Quand on regarde la mer, ce qui frappe d’abord en elle, c’est qu’elle n’a rien d’étonnant. (À développer.)


Chacun a sa façon de l’admirer. Celui-ci choisit un coin à l’écart. Celui-là se couche à plat ventre. Cet autre reste debout et, nettement découpé sur l’horizon, immobile, pensif, regarde la mer jusqu’à ce qu’il ne la voie plus.

On peut circuler parmi les baigneurs et dire :

— « Elle me rappelle l’Océan. »

Si vous tenez un enfant dans vos bras et que le petit se mette à crier, dites-lui : « N’aie pas peur ; je te tiens. »

Si vous avez un chien, caressez-le, en lui recommandant le calme.

À cheval, poussez un peu la noble bête contre les flots et qu’elle piaffe d’effroi.

Moi, j’ai l’habitude. En costume léger, la cigarette aux dents, les mains derrière le dos, comme dans mon jardin, je m’avance tranquillement vers la mer, et je la laisse venir.


Dire chaque jour : « Quand on pense que c’est la lune qui produit les marées ! » et lever avec lenteur les yeux au ciel, y chercher la lune absente et lui sourire au juger.

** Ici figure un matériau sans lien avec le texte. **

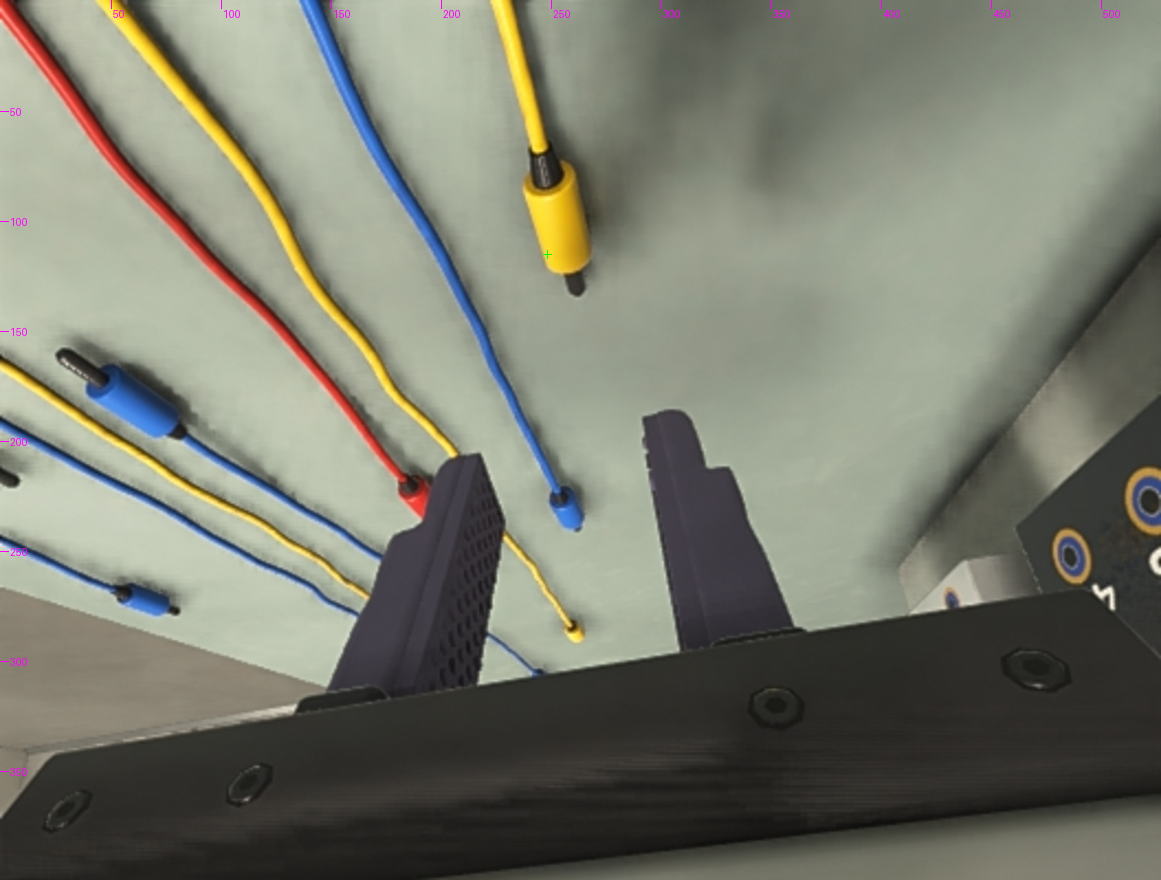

Dire aussi, pour ne pas faire de jaloux : « Le beau coucher de soleil ! » mais hochant soudain la tête, indiquer par là qu’on n’est point dupe, qu’on sait à quoi s’en tenir sur cet air de se coucher.


Cette dame fait la planche et rien d’elle ne dépasse le niveau de la mer.

Celle-là rit tellement qu’elle laisse tomber une goutte d’eau dans la mer.

— Oh ! le bel anneau de corail sur la mer !

— C’est ma bouche, monsieur, ôtez votre doigt.

Celle-ci se sèche au soleil et on trouvera un dépôt de sel dans ses salières.

— La mer me fait mal aux yeux, dit l’une, je ne peux pas la regarder. Dans mon voyage de noces, j’ai vu toute la Côte d’Azur en tournant le dos à la mer.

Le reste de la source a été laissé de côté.